Item 5.02
Departure of Directors or Certain Officers; Election of Directors; Appointment of Certain Officers; Compensatory Arrangements of Certain Officers
Mr. Lamadrid, 46, was appointed to serve as our President and CFO commencing on December 1, 2017. He has more than 15 years of executive management experience in public and private companies. Mr. Lamadrid was the founder and CEO of Pure Harvest Cannabis Producers, Inc. during 2017. Between 2012 and 2016, Mr. Lamadrid served first as the CFO and then as a member of the U.S. Senior Executive Management Team at ARRI Rental, a leading provider of camera, grip and lighting equipment. From 2002 until 2012, Mr. Lamadrid was CFO of CytoSorbents Corporation, a publicly traded critical-care immunotherapy company treating patients with life threatening illnesses, where he was a key member of the management team that built operations from early start-up through commercialization, setting strategic direction, taking the company public, raising over $60 million in equity, and achieving regulatory marketing approval. Mr. Lamadrid earned an MBA in Management and Finance from the NYU Stern School of Business.
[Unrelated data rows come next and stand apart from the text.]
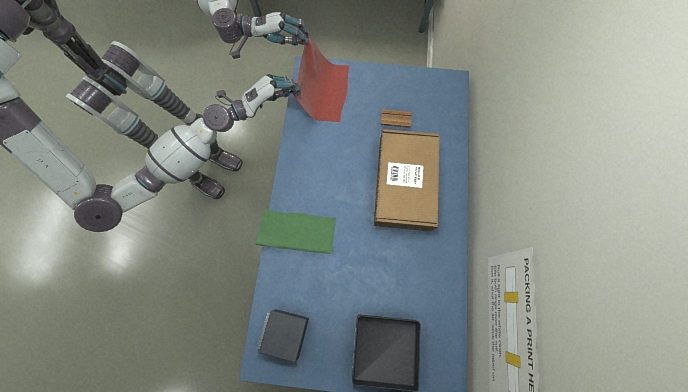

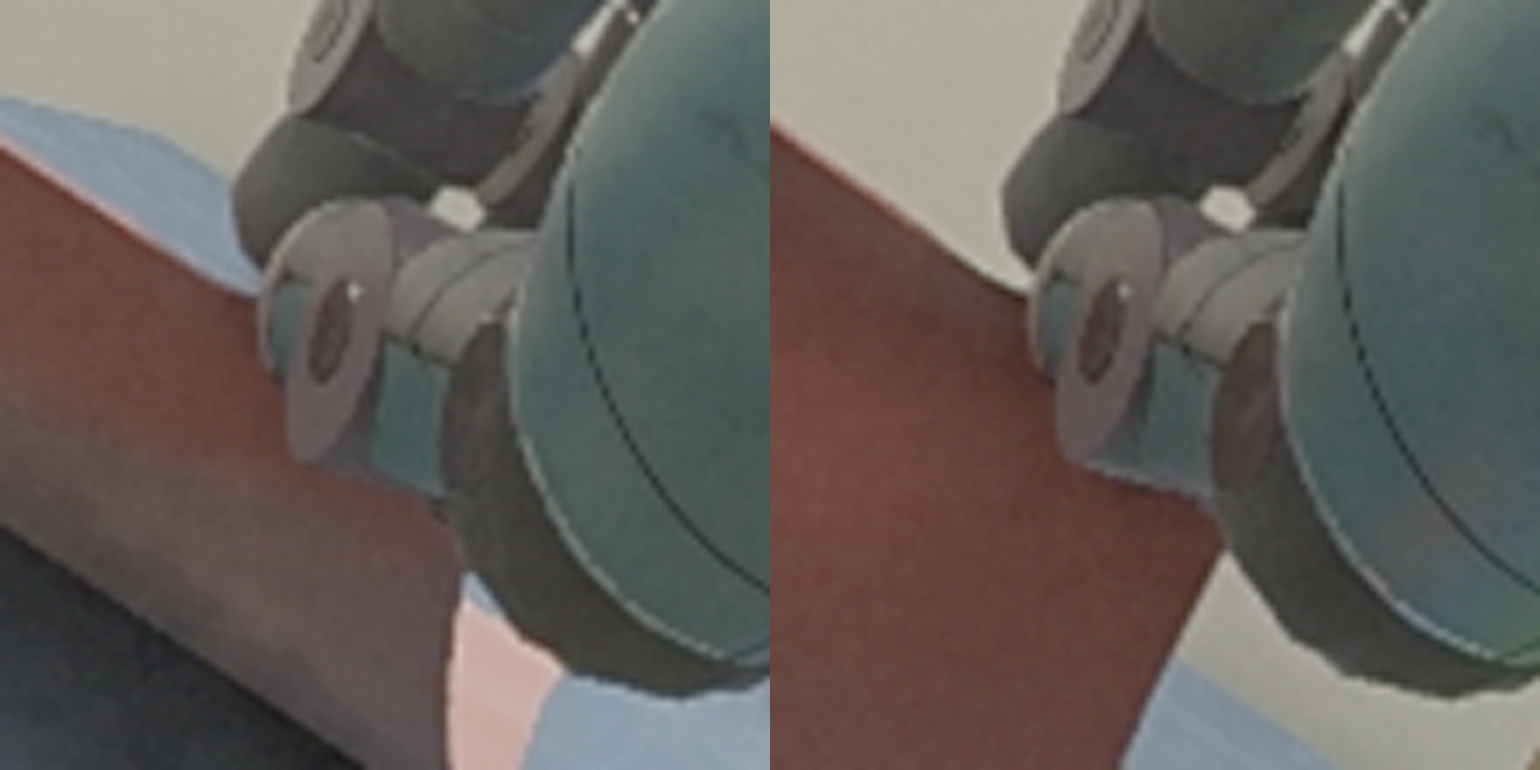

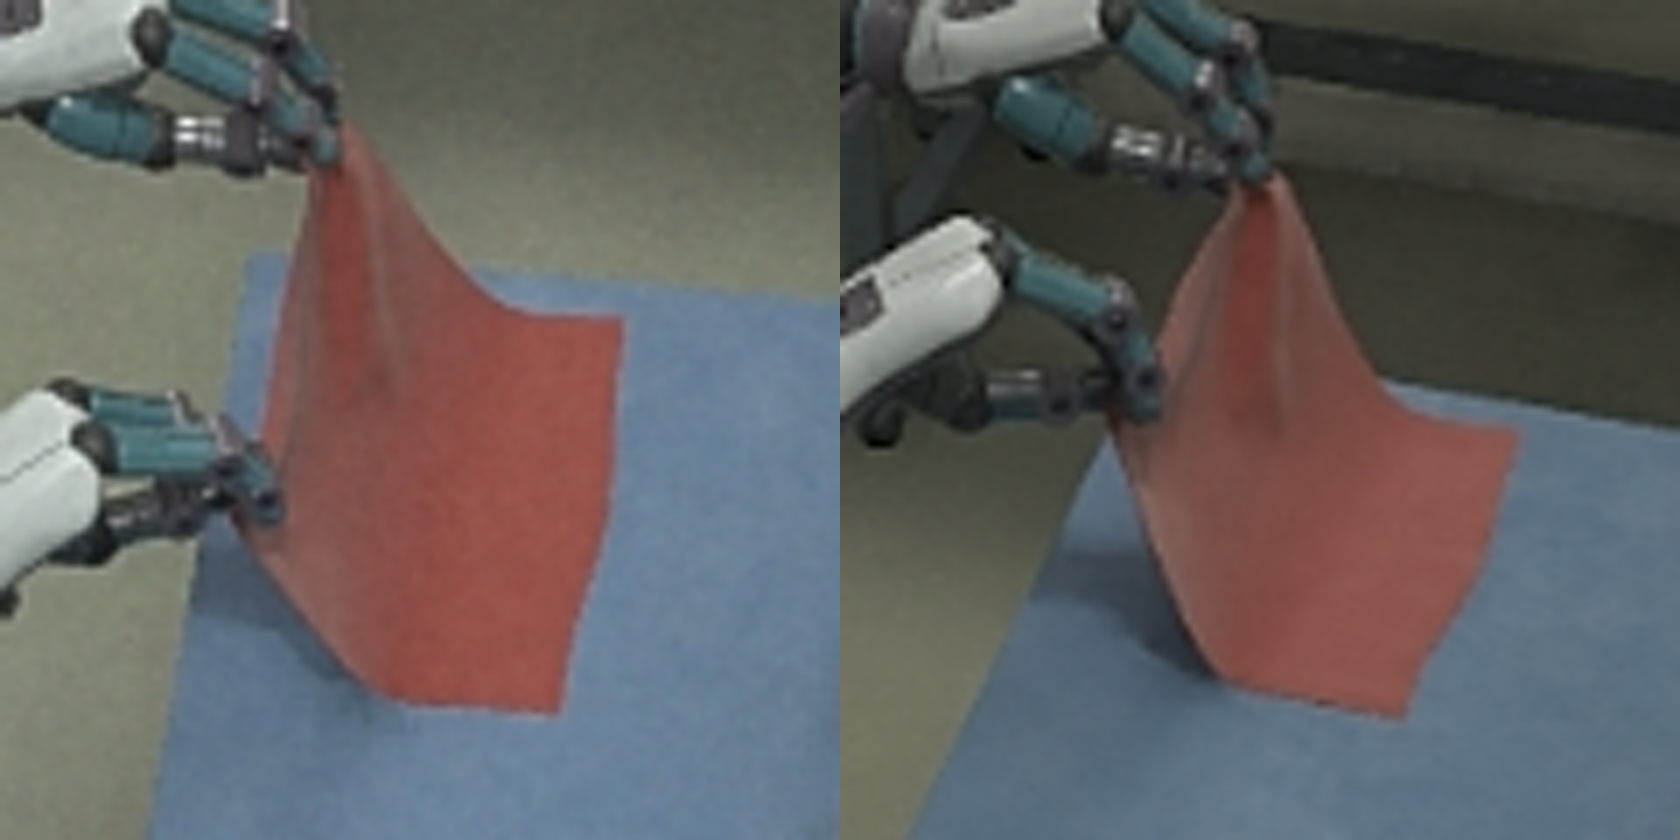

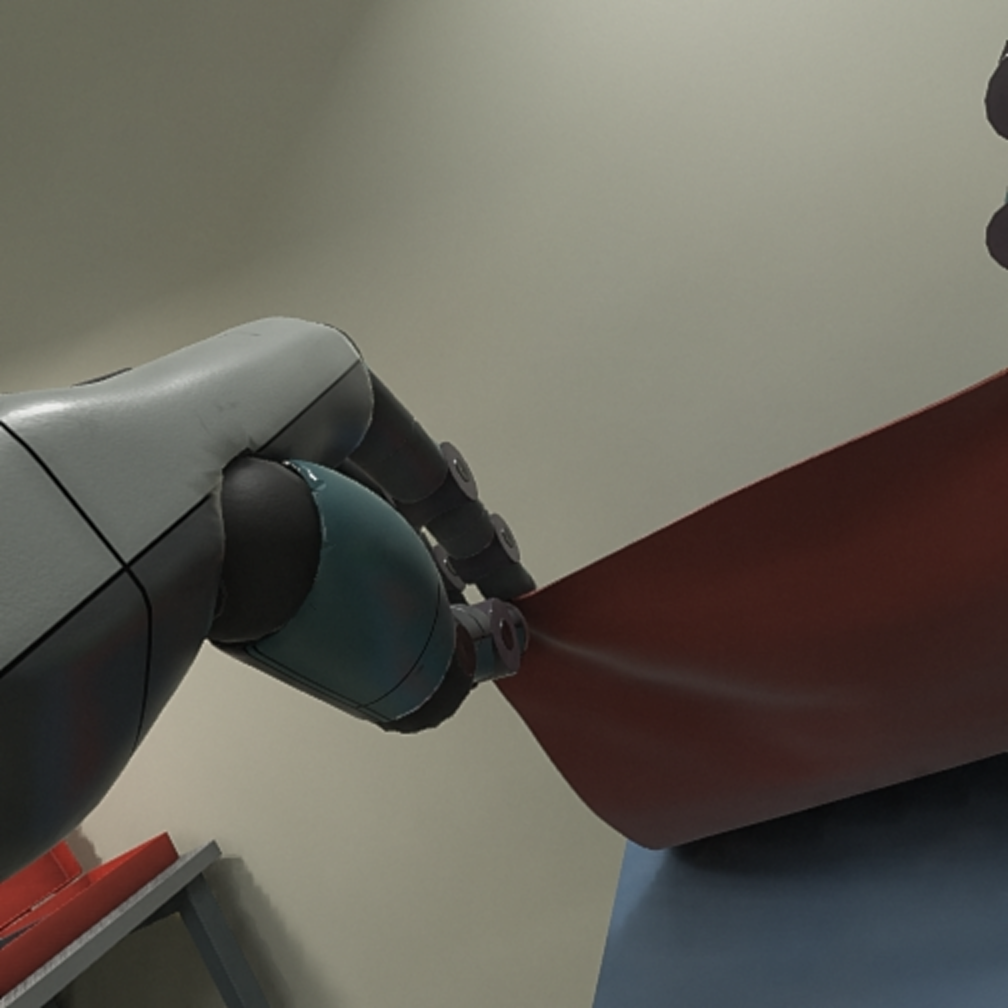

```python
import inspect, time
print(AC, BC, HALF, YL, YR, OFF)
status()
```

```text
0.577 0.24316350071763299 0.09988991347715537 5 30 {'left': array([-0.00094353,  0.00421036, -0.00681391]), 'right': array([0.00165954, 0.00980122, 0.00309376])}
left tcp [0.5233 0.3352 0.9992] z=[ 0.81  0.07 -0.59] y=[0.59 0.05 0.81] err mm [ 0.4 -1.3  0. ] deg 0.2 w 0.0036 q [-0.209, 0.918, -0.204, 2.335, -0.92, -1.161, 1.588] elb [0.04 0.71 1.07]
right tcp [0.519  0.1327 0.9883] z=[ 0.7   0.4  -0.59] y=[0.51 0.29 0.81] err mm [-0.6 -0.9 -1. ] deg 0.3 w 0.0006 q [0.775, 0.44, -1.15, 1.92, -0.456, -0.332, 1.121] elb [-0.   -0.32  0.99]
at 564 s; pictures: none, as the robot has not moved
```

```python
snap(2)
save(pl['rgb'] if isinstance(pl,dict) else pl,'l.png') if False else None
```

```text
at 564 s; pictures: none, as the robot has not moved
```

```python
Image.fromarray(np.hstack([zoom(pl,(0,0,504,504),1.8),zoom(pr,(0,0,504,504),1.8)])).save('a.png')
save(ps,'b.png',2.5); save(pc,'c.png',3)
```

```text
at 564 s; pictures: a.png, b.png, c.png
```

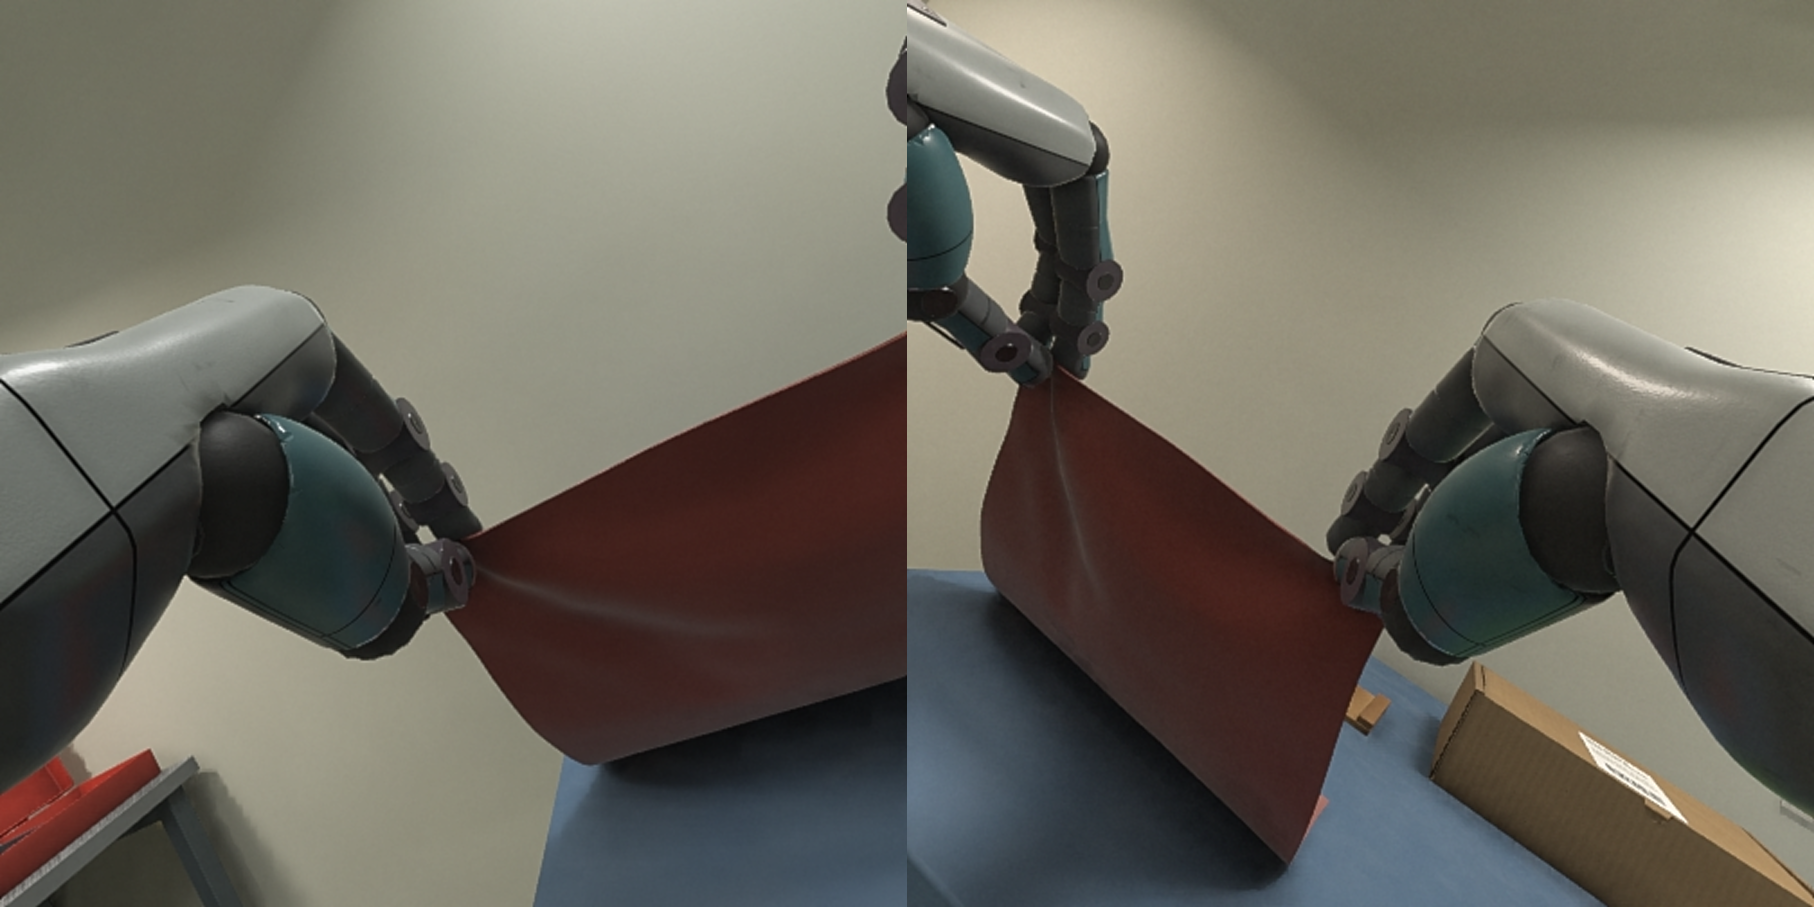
Effective November 30, 2017, the Company and Mr. Lamadrid entered into a one-year employment agreement. Pursuant to the agreement, Mr. Lamadrid commenced serving as the Company's President and Chief Financial Officer on December 1, 2017. Under the agreement, Mr. Lamadrid is entitled to receive an annual salary of $175,000. Further, he is entitled to receive a performance bonus equal to 2% of the Company's annual EBITDA, and annual restricted stock awards of the Company's common stock in an amount equal to 3% of its annual EBITDA. Additionally, Mr. Lamadrid is entitled to a one-time signing bonus of 500,000 shares of restricted common stock of the Company, which shall become fully vested one year from the effective date of the agreement. Effective December 1, 2017, and in connection with the employment agreement, Mr. Lamadrid and the Company entered into a Confidentiality, Non-Compete and Proprietary Rights Agreement. Pursuant thereto, Mr. Lamadrid agreed (i) not to compete with the Company during the term of his employment and, unless he is terminated without cause by the Company or terminates his employment agreement with the mutual consent of the Company, for a period of one year thereafter, (ii) not to release or disclose the Company's confidential information, and (iii) to assign the rights to all work product to the Company, among other terms.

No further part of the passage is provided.